Erstmals erschienen 1985
Hetja ist Sohn und Erbe der Herrschaft Attgar. Aber das Reich ist bedroht und schon Hetjas Geburt ist davon beeinflußt. Zugleich mit ihm wird ein ‚Schattenbruder‘ geboren, der Hetja ein Leben lang beeinflussen soll. Die große Bedrohung ist Thorolf, der klassische schwarze Ritter, der Stück für Stück die Welt unterwirft, nicht nur durch Krieg, sondern auch durch seine Fähigkeit, die schwächsten und schlechtesten Seiten in Menschen zu wecken. So bricht auch Hetjas Familie auseinander, seine Mutter verläßt Attgar, sein Vater wird erschlagen. Thorolf erobert die Herrschaft, Hetja bleibt nur die Flucht. Ein namenloser Spielmann hilft ihm nach Bragunt, der Heimat seiner Mutter, zu entkommen.

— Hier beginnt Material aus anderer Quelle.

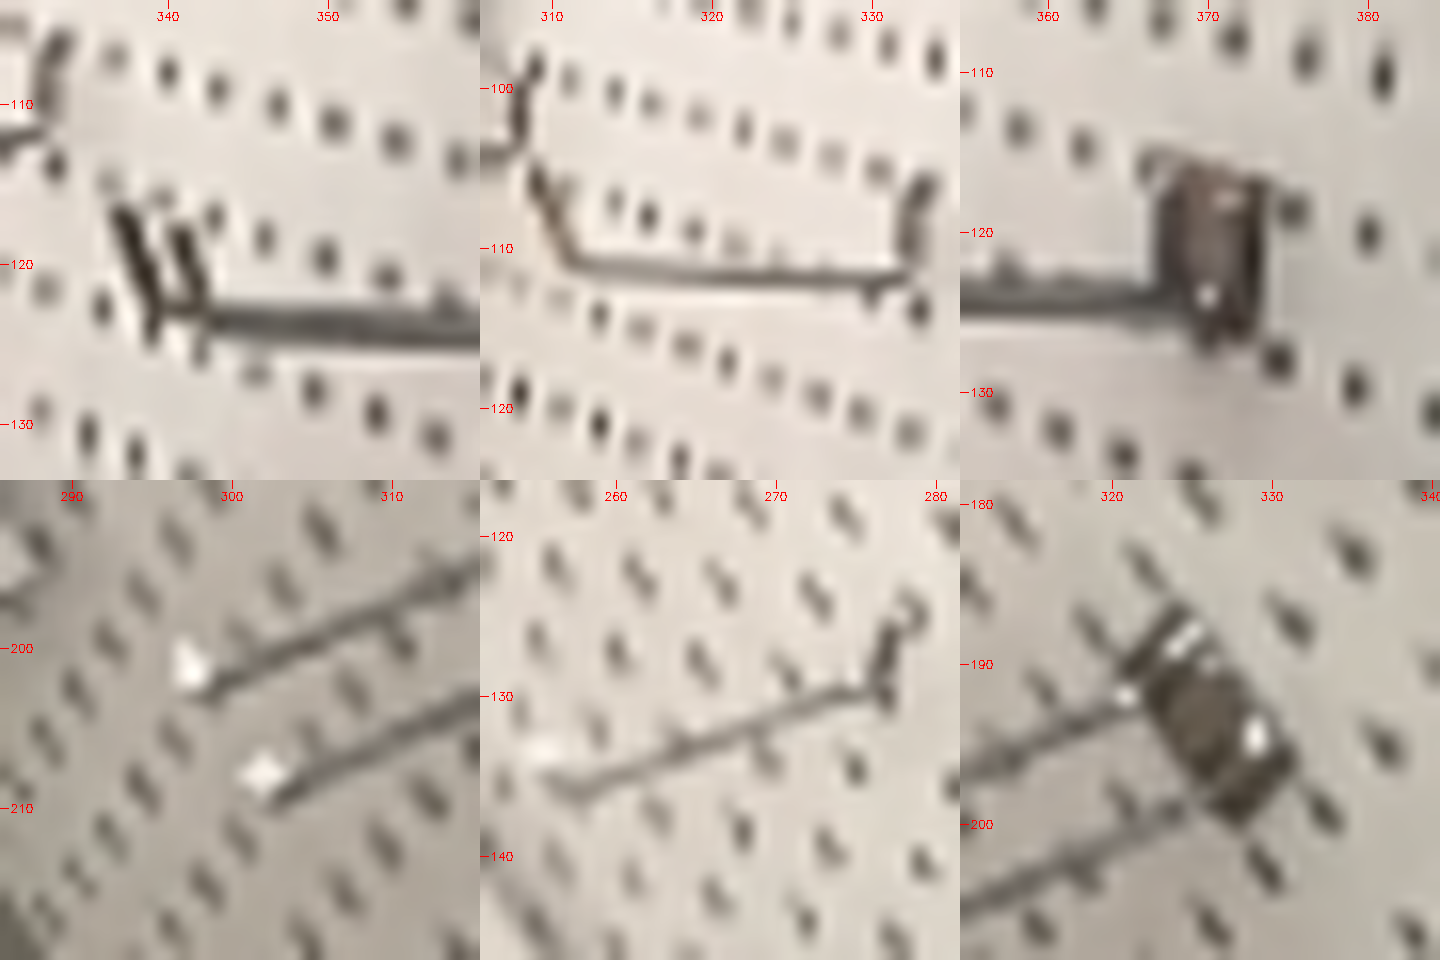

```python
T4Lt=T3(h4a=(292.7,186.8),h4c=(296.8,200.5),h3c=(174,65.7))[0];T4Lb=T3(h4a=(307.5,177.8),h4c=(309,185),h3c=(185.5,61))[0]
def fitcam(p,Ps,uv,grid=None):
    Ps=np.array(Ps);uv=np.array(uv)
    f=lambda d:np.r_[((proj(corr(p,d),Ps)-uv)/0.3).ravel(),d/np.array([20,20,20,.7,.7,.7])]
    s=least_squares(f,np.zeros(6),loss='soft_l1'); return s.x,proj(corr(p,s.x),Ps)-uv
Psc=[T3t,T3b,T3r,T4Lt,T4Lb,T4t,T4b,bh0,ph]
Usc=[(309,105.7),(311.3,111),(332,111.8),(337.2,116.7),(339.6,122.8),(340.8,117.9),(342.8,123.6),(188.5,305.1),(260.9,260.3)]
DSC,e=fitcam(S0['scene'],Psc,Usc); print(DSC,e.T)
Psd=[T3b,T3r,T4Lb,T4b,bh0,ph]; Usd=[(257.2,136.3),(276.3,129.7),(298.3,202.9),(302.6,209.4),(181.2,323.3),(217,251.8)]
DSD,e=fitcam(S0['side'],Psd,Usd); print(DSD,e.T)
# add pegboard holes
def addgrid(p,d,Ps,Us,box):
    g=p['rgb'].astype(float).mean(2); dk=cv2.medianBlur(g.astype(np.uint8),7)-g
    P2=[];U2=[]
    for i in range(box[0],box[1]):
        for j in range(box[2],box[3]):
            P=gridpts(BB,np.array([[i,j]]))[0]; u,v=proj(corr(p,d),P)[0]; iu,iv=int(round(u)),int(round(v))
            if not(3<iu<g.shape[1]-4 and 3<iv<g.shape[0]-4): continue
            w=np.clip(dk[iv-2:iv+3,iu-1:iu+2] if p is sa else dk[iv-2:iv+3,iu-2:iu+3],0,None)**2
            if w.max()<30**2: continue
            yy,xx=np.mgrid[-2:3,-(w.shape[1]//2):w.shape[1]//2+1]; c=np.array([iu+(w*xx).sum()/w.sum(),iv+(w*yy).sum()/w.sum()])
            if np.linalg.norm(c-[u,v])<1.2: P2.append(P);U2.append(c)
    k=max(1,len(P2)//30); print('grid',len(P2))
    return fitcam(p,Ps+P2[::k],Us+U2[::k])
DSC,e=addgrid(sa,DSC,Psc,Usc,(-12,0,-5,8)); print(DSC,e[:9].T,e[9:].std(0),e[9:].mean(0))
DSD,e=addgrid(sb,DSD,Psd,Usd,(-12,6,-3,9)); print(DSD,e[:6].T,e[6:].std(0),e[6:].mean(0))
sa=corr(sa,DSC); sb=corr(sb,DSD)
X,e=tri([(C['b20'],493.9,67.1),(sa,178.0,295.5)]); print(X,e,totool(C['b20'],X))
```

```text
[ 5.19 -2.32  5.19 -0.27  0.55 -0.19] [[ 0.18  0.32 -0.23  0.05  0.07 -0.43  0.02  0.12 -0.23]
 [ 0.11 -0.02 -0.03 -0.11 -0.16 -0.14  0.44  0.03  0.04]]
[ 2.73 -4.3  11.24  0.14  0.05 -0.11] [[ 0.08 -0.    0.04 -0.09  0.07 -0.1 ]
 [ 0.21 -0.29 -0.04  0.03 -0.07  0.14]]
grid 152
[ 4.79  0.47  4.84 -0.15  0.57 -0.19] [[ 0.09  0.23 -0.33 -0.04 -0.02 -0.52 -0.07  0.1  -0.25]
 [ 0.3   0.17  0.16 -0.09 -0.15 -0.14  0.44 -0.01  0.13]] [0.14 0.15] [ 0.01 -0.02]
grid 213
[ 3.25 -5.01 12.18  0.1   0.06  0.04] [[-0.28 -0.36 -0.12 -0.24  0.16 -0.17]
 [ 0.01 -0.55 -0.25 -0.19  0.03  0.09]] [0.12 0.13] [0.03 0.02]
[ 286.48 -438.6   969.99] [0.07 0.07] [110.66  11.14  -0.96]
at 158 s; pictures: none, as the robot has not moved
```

Der herzogliche Hof ist nur die erste von einem halben Dutzend Stationen, die Hetja kennenlernen wird, ehe er endlich fähig ist, sich Thorolf zu stellen und seine Heimat zurückzuerobern.
Das Ganze ist schöner Abenteuer-Fantasy-Stoff. Aber er ist ungewöhnlich erzählt und geht um einiges über unterhaltende Fantasy hinaus. Die Geschichte richtet sich an ein jugendliches Publikum, es geht ums Erwachsenwerden in diesem Buch. Der Reifeprozeß Hetjas aber ist vor allem ein innerer, wichtig ist nicht nur, den eigenen Platz in der Welt zu finden, wichtig ist vielmehr, diesen Platz richtig auszufüllen. Der philosophische Gehalt der Geschichte ist entsprechend hoch.

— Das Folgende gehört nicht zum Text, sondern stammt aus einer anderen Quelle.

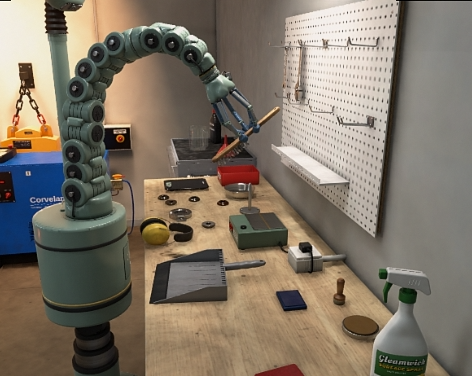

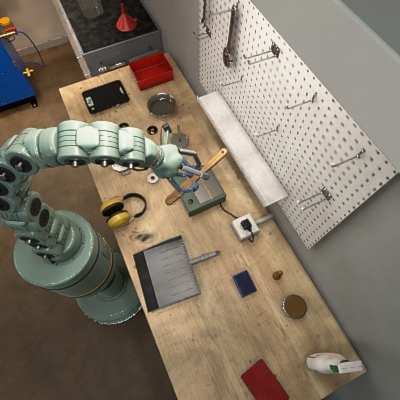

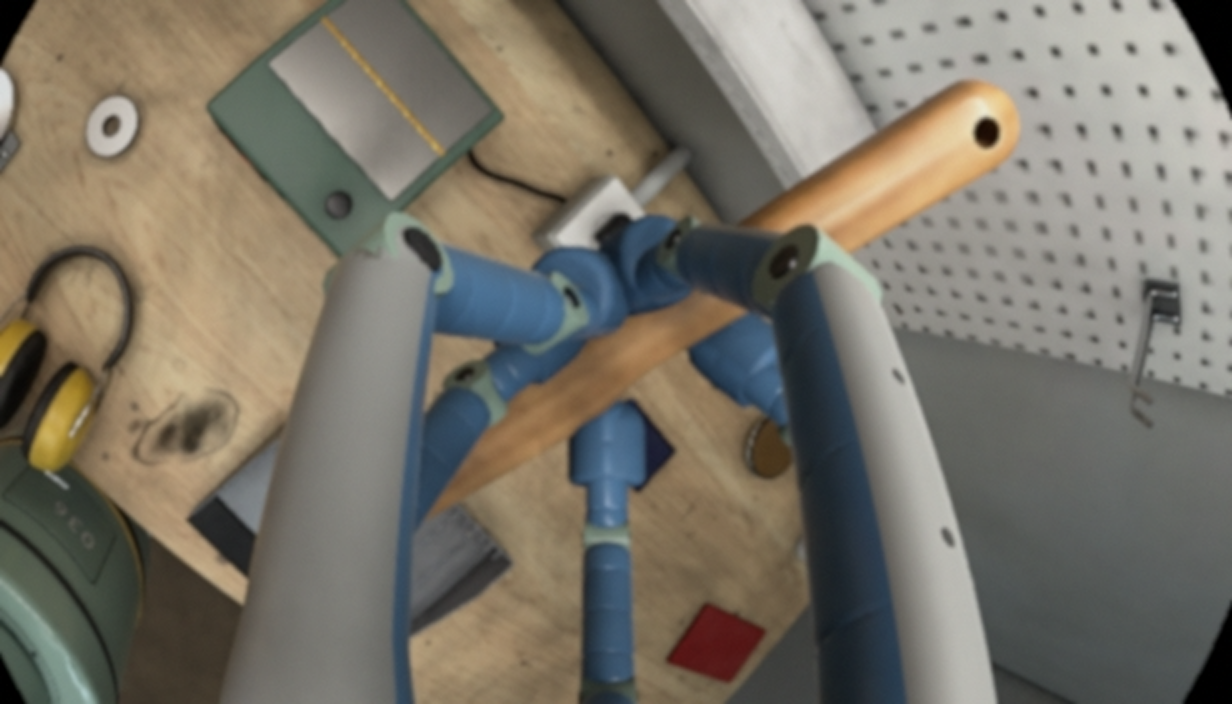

Kruse schöpft aus traditionellen Märchen- und Heldengeschichten, Hetja durchwandert verschiedene Gesellschaftsschichten, lebt als Adliger und als Handwerker, im Kloster und auf der Straße und endet fast am Galgen. Jede Station ist wichtig auf dem Weg zu der Erkenntnis, was das Leben ausmacht, und welche Bedeutung man ihm geben kann.
Gestört wird die innere Entwicklung durch Thorolf, der Hetja töten will, aber auch durch den Schattenbruder, der die zweifelnden, stets zagende und negierende Seite Hetjas verkörpert. Die Diskussionen zwischen ihm und Hetja behandeln vor allem Sinnfragen. Ihnen wird viel Raum gegeben, sie sind durchdacht, nie banal und ihr Ausgang ist nie sicher. Kruse ist denkerisch konsequent und spart auch heikle Themen, wie z.B. Selbsttötung, nicht aus.

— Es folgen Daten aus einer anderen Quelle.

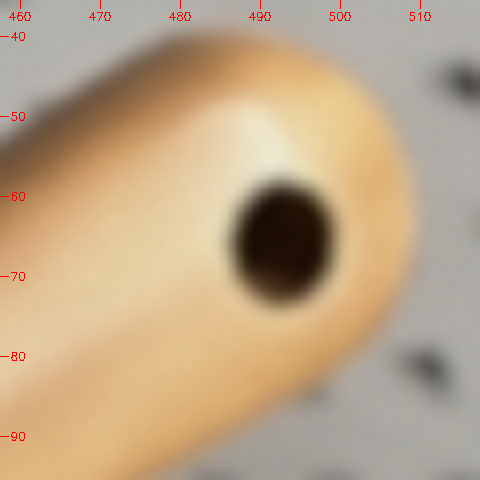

Der Duktus der Erzählung wirkt ein wenig altmodisch, er erinnert an den jungen Hesse, Demian, etwa, mit einem Schuß von Jüngers Auf den Marmorklippen oder Rinsers Die gläsernen Ringe, mit ihrer Symbolik, dem bewußten Verrätseln bis zur endlichen Erkenntnis.
Überraschend und faszinierend sind ganz am Schluß die Beschreibungen von fünf ‚Übungen‘, die Hetja beherrschen lernt und die den philosophischen Kern des Ganzen ausmachen. Die Definitionen von Leben und seiner Bedeutung, die sich aus der Handlung langsam herauskristallisieren, werden hier konzentriert zusammengefaßt. Sie sind von einer Art, die das Besondere dieses doch seltsamen Buchs noch einmal betonen, aber auch abrunden.
Es ist ein ganz ungewöhnlicher Kruse, den man hier kennenlernt. Philosophische Fantasy, ein Unikat.
Das Buch ist ursprünglich als gebundenes Buch erschienen, ich habe die Tb-Ausgabe von 1994 gelesen.